Land owner Chris King upset neighbours in Bridge Terrace after it was claimed site clearance work damaged a 150-year-old bridge and a gas pipe, as well as causing a power cut. Residents also objected to his original plan, – rejected by Babergh’s planning committee in April – using the track under the bridge for access to the house.

But as the Suffolk Free Press went to print yesterday, the planning committee decided on an amended plan for the one-and-a-half storey house with only one vote against.

The new plans show the number of parking spaces doubled to four in an area accessed only from Queen’s Close and one of the planning conditions officers suggested was a barrier to prevent access to East Street.

Other conditions include approval of facing materials and landscaping, plus a structural survey on a footpath along one boundary which neighbours and council officers fear was weakened by clearance work.
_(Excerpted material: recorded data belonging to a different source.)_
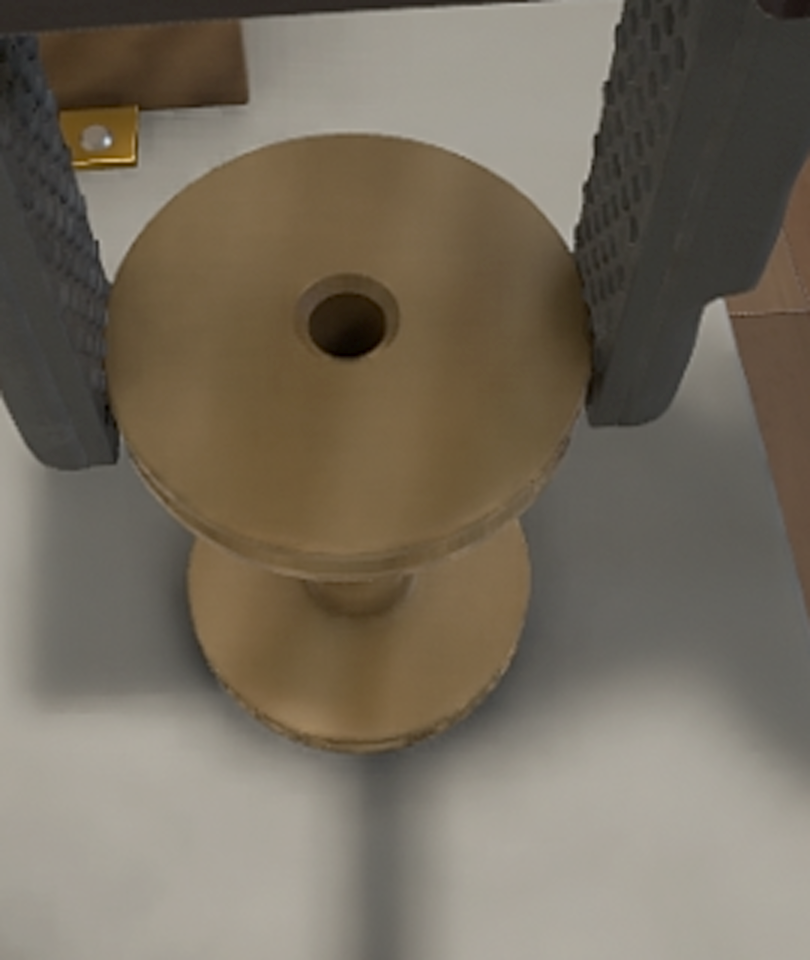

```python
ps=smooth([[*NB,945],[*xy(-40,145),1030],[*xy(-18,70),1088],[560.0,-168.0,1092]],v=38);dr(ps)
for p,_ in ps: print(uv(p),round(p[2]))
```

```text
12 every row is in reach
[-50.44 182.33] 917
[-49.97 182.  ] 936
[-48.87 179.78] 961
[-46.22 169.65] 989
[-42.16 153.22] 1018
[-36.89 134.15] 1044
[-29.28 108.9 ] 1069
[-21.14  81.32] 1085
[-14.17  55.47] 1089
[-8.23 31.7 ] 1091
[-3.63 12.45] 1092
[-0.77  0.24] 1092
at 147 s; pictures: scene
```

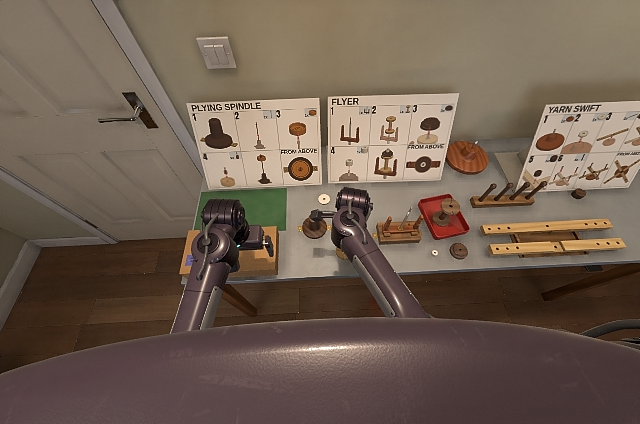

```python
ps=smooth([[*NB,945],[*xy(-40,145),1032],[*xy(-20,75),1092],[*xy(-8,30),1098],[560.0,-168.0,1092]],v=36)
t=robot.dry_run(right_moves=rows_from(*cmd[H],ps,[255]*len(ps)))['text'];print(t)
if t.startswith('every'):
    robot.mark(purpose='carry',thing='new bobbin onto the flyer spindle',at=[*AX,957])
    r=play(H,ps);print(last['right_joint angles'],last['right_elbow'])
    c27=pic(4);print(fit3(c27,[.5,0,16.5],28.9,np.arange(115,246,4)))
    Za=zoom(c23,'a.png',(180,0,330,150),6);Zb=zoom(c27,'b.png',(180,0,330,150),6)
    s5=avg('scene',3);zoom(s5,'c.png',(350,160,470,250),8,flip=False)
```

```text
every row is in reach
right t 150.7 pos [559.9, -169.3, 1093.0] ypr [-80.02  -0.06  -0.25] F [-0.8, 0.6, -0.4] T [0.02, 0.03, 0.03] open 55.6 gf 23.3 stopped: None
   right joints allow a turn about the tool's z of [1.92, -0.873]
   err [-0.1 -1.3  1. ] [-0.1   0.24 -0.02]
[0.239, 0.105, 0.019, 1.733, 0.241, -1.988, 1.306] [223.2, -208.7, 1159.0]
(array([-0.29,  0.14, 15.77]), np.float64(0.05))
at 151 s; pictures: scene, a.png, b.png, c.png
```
The report to the committee added: “Officers would advise members that damage to the bridge allegedly carried out by the applicant is a civil matter and cannot be dealt with through the planning system.”

It also mentions concerns about ground excavation near the footings of 1 Bridge Terrace and requests to the applicants to restore ground levels there.

But the report adds: “Any impacts on the structural integrity of the building at 1 Bridge Terrace arising from the works carried out on the application site would fall to be assessed under the Building Regulations and are not a matter for consideration as part of the planning application assessment.”

Residents were worried about pollution being caused by the house’s chimney being lower than surrounding roofs, but officers say the plans and site levels show it would be level with Bridge Terrace’s roof ridge.